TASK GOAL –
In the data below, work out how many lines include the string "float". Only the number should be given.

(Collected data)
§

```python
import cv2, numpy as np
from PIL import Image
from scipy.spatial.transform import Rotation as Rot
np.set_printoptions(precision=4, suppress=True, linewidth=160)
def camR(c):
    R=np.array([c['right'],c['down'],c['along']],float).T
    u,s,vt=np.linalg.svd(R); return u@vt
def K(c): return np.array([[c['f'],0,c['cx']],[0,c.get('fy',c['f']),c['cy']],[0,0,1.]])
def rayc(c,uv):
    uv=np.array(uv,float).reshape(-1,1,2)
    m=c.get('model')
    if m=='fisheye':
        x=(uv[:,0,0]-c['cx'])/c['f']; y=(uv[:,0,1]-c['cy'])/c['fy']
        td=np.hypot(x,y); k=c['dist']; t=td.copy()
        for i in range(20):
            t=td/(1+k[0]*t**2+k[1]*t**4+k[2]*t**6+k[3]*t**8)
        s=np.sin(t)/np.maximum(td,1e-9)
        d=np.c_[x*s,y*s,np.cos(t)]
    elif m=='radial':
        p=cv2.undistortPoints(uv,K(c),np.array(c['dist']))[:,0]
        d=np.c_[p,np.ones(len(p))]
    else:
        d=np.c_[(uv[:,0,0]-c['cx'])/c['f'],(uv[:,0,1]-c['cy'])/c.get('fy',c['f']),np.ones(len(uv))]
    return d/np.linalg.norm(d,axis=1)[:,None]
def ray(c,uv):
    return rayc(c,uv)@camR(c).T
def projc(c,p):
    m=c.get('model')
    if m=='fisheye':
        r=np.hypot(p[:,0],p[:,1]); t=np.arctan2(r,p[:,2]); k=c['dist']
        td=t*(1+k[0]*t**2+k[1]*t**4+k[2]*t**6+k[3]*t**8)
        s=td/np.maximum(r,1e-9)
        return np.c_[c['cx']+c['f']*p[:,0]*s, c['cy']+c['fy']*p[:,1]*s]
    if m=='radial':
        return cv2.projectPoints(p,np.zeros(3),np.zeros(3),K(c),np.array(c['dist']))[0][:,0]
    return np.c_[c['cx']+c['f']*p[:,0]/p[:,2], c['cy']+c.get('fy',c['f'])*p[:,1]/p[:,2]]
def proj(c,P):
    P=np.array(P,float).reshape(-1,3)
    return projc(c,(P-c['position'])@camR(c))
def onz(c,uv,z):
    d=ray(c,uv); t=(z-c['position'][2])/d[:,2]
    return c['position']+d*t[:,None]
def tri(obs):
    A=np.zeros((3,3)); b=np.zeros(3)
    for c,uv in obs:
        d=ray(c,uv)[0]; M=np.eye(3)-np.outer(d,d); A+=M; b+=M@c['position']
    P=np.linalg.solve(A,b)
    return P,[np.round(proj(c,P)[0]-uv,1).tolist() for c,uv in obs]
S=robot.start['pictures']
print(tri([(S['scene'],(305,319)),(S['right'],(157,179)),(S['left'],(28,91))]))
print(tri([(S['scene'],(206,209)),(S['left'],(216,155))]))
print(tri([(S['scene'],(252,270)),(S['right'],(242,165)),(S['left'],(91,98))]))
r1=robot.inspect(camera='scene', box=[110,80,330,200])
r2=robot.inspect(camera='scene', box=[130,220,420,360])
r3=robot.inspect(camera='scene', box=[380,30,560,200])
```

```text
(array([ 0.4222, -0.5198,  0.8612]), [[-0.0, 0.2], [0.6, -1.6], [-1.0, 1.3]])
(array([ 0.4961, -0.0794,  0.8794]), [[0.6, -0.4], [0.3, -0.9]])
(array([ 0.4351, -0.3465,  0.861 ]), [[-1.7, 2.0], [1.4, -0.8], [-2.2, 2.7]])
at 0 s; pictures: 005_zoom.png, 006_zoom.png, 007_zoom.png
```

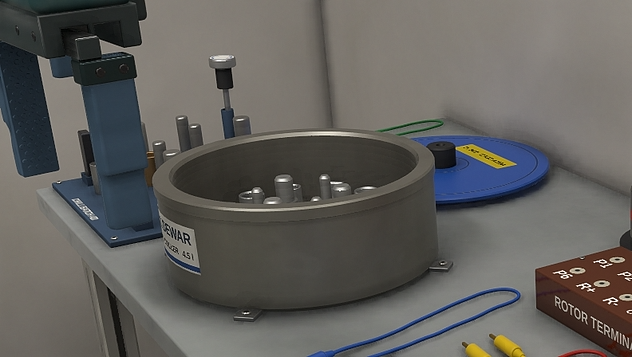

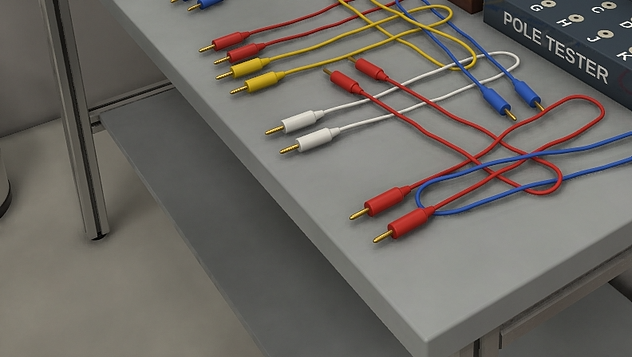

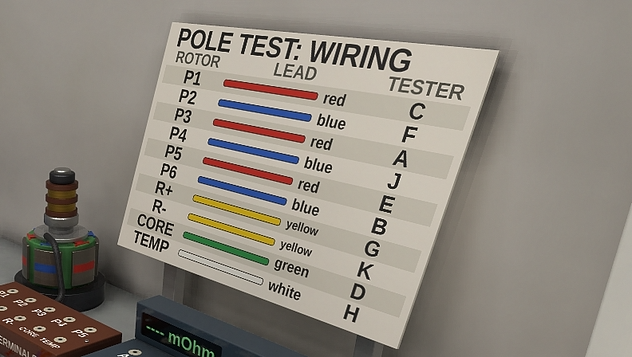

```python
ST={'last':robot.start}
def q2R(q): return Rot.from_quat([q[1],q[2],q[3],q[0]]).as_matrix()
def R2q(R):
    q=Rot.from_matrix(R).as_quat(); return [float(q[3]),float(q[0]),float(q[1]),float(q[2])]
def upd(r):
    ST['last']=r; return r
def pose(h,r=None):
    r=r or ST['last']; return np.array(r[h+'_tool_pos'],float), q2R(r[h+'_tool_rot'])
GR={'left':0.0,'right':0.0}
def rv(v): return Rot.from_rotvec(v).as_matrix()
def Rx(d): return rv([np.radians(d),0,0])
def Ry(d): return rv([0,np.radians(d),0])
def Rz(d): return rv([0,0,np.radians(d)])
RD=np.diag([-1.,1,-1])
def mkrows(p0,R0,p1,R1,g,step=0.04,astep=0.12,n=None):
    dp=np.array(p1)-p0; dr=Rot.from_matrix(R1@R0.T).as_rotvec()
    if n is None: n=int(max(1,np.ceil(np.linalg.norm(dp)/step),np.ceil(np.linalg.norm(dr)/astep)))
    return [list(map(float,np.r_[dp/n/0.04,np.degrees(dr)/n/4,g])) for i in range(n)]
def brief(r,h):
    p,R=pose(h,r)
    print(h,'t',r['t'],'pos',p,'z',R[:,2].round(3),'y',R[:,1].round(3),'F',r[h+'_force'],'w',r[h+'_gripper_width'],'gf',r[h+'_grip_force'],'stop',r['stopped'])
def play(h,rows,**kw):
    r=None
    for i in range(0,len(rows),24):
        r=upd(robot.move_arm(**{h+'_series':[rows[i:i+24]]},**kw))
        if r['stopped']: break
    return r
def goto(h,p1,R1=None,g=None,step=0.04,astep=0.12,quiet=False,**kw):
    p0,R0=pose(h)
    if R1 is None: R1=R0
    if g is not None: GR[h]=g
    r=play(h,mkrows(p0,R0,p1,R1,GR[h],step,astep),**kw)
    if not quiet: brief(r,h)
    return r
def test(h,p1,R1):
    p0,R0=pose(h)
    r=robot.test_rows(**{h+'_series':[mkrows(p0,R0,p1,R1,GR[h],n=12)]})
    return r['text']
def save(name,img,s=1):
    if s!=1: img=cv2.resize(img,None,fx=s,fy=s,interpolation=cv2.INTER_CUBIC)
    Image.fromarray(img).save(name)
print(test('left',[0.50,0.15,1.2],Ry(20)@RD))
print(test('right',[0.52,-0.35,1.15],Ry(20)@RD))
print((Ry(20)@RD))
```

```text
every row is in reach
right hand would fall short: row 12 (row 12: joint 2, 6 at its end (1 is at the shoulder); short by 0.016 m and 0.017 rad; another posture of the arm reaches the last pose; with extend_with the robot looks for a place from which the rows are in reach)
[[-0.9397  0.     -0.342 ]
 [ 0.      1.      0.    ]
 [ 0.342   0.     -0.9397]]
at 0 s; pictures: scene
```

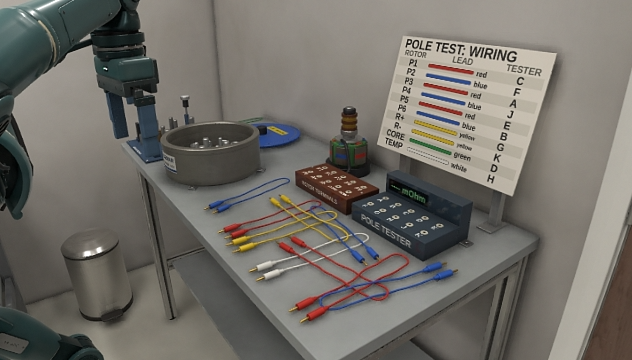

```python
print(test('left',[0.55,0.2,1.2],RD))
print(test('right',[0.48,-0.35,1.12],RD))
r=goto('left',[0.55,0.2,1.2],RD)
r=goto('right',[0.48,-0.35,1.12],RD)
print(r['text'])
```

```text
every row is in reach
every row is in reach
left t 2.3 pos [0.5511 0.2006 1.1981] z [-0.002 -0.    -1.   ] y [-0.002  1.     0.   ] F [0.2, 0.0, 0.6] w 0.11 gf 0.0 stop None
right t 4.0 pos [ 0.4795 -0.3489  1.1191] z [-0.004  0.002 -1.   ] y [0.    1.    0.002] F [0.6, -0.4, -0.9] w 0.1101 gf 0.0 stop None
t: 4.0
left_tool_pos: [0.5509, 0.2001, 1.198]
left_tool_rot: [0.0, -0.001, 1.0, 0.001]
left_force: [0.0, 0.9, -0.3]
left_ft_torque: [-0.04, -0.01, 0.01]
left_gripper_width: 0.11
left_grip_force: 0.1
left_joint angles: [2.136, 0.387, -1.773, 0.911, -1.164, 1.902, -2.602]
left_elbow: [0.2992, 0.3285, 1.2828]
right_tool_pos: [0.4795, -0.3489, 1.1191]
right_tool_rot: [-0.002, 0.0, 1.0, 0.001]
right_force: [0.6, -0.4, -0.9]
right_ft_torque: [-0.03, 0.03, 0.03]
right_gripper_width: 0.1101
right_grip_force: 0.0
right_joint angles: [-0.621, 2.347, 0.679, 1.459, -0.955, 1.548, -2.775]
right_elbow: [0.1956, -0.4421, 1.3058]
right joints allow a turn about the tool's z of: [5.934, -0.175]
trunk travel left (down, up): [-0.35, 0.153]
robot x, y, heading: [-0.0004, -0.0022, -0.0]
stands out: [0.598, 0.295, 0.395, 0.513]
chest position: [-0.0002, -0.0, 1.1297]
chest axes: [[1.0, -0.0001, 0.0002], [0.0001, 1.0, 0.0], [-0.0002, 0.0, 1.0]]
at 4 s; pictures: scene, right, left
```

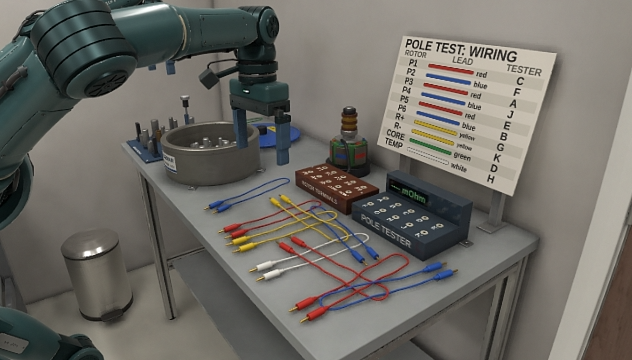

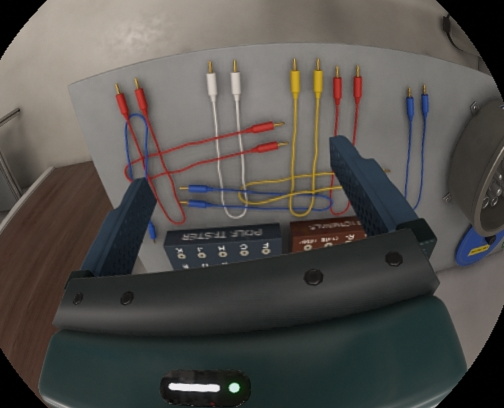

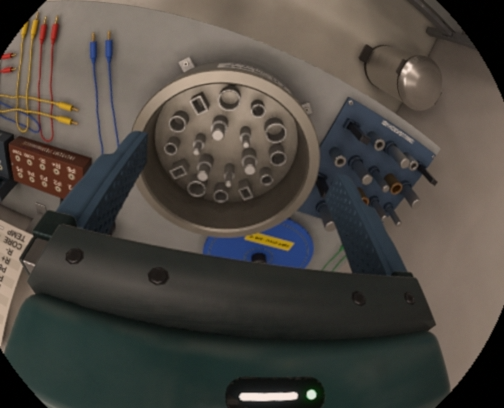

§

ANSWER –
6